Der Anteil der nicht steuerbaren IPV im Sozialbereich wächst seit Jahren stark und führt zu einem Verdrängungseffekt auf Kosten der ordentlichen IPV. Für die ordentliche IPV bleibt immer weniger Geld. Im Jahr 2002 gab es im Kanton St. Gallen noch 128 902 IPV-Beziehende, im Jahr 2014 nur noch 71 304. Der Selbstbehalt in Prozent des für die ordentliche IPV massgebenden Einkommens lag 2001 noch zwischen 5 und 9 Prozent, im Jahr 2015 zwischen 12,4 und 16,4 Prozent. Im Jahr 2001 konnten pro Kind bei der Berechnung des massgebenden Einkommens 8200 Franken abgezogen werden, heute nur noch 7000 Franken. Durch Erhöhung des prozentualen Selbstbehaltes und Senkung des Kinderabzuges wird der Kreis der IPV-Bezugsberechtigten immer mehr eingegrenzt.
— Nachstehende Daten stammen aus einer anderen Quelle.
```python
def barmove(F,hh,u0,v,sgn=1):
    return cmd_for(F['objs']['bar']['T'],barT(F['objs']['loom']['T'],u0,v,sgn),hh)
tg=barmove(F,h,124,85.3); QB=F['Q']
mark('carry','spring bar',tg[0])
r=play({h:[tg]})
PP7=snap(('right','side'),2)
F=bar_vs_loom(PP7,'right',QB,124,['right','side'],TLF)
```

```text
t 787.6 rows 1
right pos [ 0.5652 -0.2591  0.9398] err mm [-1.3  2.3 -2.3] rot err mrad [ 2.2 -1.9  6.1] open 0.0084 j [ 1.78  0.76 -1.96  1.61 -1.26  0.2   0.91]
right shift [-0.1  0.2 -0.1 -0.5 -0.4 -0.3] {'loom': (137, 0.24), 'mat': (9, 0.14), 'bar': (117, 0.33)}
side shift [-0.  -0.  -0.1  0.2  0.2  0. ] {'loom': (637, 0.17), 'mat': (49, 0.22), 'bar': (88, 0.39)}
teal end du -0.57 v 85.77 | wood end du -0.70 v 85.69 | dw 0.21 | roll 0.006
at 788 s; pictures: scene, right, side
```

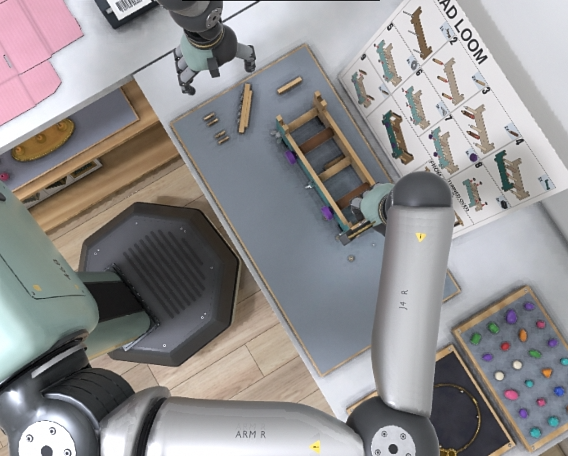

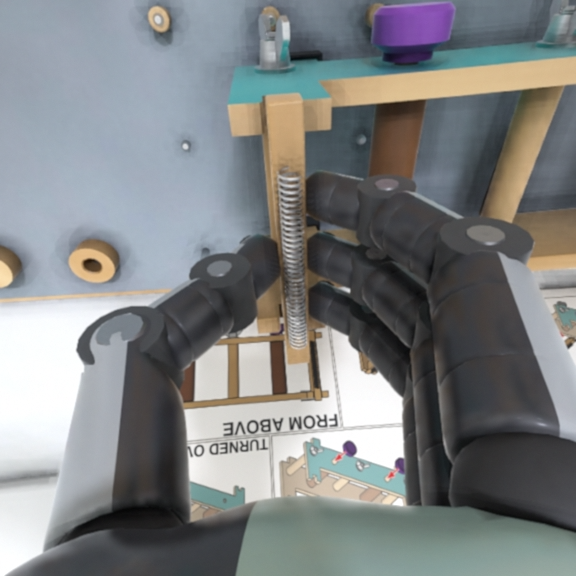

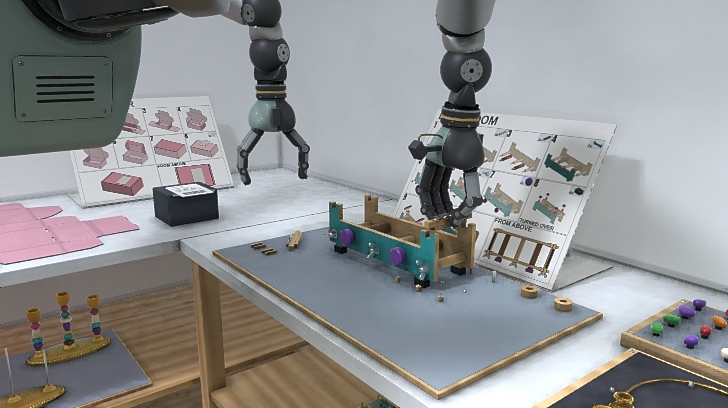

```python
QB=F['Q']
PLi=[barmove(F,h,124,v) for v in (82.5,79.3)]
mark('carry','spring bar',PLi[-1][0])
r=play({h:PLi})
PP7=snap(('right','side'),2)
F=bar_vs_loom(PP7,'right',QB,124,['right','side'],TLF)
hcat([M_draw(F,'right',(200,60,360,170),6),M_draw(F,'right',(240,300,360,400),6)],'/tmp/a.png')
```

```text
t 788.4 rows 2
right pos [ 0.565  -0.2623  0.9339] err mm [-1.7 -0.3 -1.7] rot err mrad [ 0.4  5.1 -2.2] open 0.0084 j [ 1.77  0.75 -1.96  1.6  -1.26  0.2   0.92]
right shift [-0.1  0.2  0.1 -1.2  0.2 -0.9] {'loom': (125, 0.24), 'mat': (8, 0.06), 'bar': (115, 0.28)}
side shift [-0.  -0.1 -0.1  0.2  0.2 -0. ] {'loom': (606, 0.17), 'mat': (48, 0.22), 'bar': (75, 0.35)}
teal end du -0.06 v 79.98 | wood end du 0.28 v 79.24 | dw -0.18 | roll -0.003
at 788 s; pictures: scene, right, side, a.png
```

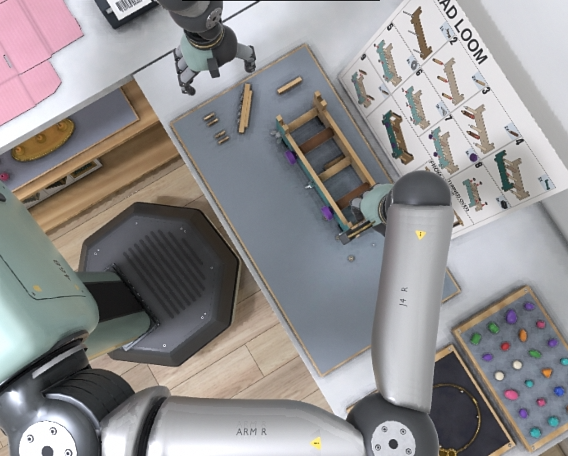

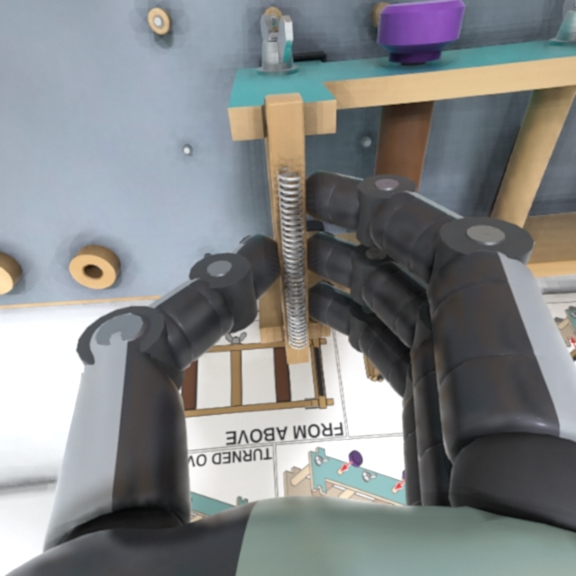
Reagiert man nicht auf diese Entwicklung, so wird mittelfristig das Instrument der ordentlichen IPV versagen, da es zu wenig Menschen erreicht.

Was will die Initiative?

Die Initiative will den Kantonsbeitrag, der in den IPV-Topf fliesst, massiv erhöhen. Er soll neu wenigstens 48 Prozent des Gesamtvolumens (Bundes- und Kantonsbeitrag) betragen. Derzeit liegt er bei 28,8 Prozent. Der Kanton müsste ab dem Jahr 2018 79 Millionen Franken mehr an IPV-Geldern bereitstellen.

Warum empfehlen Regierung und Kantonsrat eine Ablehnung der Initiative? Die Initiative entspricht einer Überkorrektur. Mit den durch die Initiative zugeführten Geldern käme es zu «paradiesischen» Zuständen. Bei einem möglichen Kinderabzug von 10 000 Franken läge die prozentuale Belastungsgrenze rekordniedrig bei nur noch 4,4 bis 8,4 Prozent des für die IPV massgebenden Einkommens. Dies würde zu einer erheblichen Ausweitung des Kreises der Anspruchsberechtigten führen.

Die kantonalen Finanzen bleiben trotz jüngster Entlastungsmassnahmen angespannt. Für 2016 ist ein Aufwandüberschuss von circa 34 Millionen Franken budgetiert. Bei Annahme der Initiative würde dies zu einer Steuerfusserhöhung von 7 Prozent führen.

Wie weiter?

Leider hat eine knappe Mehrheit des Kantonsrats, bestehend aus SVP, FDP und GLP, den Gegenvorschlag der Regierung abgelehnt. Er hätte der IPV jedes Jahr etwa 6,5 Millionen Franken mehr zur Verfügung gestellt. Dies wäre nach Meinung der CVP-Fraktion finanziell vertretbar gewesen. Nun bleibt vorerst nichts anderes übrig, als zu versuchen, der IPV im Rahmen des jährlichen Budgets, das einen gewissen Spielraum zulässt, zusätzliche Mittel zuzuführen.

Fazit: Die Initianten haben zu Recht ein Problem benannt, jedoch keine angemessene Lösung präsentiert. Die Prämienverbilligungs-Initiative muss aus finanzpolitischen Überlegungen, aber auch wegen einer gewissen Masslosigkeit abgelehnt werden.